A l’évidence, la gestion des boues résiduaires de stations d’épuration urbaines est un des enjeux majeurs dans les stratégies de gestion et traitement des déchets.

Tout d’abord sur le plan des tonnages, qui croissent de façon exponentielle en raison de la généralisation -très souhaitable – des stations d’épuration, dans les communes, même de taille modeste et les entreprises.

Cette généralisation est parfois discutée : elle est indispensable pour éviter la pollution de nos rivières et cours d’eau.

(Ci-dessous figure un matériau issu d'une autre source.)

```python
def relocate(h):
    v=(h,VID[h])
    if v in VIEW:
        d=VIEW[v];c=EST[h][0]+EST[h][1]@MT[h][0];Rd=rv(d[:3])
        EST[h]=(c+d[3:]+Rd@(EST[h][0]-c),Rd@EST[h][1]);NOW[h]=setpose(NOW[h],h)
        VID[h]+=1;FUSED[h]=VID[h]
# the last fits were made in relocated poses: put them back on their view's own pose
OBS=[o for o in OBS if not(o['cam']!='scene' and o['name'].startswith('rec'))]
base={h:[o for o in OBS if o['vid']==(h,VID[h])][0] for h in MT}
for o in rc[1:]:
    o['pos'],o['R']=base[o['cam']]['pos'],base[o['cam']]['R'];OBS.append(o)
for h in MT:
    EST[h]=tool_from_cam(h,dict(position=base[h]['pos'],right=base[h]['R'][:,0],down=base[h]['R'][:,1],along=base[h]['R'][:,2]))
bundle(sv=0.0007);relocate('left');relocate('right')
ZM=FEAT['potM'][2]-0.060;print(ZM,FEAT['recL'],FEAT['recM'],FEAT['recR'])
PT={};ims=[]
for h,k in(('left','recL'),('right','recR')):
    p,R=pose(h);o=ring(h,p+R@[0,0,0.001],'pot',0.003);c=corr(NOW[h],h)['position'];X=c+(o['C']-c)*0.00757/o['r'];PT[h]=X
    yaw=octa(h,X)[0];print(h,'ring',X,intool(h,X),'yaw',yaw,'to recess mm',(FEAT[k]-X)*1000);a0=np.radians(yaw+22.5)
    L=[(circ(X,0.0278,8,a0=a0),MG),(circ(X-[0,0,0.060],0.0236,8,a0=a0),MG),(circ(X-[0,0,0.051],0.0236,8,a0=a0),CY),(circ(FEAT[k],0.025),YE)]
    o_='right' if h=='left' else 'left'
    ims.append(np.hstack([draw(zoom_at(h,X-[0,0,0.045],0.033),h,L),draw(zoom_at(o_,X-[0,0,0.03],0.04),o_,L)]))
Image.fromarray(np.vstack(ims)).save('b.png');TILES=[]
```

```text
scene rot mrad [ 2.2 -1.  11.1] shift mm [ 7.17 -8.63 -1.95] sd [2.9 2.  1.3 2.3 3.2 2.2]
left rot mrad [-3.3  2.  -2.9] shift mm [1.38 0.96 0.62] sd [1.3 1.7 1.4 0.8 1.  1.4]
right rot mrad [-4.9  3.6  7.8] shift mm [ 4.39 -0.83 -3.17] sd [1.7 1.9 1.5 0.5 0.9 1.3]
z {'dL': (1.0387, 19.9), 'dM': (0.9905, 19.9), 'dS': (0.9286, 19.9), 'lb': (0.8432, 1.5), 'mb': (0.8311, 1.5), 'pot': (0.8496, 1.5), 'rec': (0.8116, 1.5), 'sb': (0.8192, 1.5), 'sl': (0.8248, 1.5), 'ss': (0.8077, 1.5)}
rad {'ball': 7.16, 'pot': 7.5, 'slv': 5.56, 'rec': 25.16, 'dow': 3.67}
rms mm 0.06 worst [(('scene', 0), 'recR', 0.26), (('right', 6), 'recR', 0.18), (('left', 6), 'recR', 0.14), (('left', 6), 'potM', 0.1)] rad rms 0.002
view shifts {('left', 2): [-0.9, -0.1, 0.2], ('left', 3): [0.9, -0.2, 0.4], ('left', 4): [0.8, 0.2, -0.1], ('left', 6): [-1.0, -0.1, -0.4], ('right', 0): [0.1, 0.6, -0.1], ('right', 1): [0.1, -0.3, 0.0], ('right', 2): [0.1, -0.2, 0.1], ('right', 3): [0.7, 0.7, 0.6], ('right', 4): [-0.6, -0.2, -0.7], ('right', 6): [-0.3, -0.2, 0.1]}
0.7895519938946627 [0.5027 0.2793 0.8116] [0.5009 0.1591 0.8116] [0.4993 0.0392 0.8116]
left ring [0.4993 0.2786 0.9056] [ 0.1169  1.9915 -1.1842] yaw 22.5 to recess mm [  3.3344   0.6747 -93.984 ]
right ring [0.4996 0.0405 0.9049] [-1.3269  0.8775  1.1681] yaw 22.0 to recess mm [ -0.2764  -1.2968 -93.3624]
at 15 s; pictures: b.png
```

Ensuite, parce qu’elle pose un problème récurrent dans la gestion des déchets : faut-il confiner, concentrer ou diluer ?

L’épandage agricole (appelé bien sur valorisation agricole ) des boues d’épuration est une approche de type dilution  ; elle conduit à un recyclage des matières organiques par les sols agricoles (céréales, pâturages, forets…), ce qui présente bien des avantages (restructuration des sols, moindre dépendance aux engrais chimiques) mais conduit également à remettre en circulation des agents chimiques stables et bio cumulatifs : métaux lourds, HAP, PCB, voire dioxines selon des études anglaises et allemandes très documentées.

En outre, certains agents biologiques – virus, bactéries, parasites – peuvent aussi être disséminés.

De nombreuses études portent sur ces divers dangers et des systèmes de surveillance ont été mis en place ; par exemple la cellule de veille sanitaire CNITV1 à l’Ecole vétérinaire de

Lyon, en collaboration avec l’Ademe, apporte une aide au diagnostic et à la prévention des accidents et incidents sanitaires chez les animaux pouvant être liées à l’épandage agricole des boues d’épuration.

Bien des techniques existent pour réduire au maximum les risques chimiques et biologiques des boues (assainissement, compostage…) et des normes sévères ont été adoptées pour l’épandage agricole.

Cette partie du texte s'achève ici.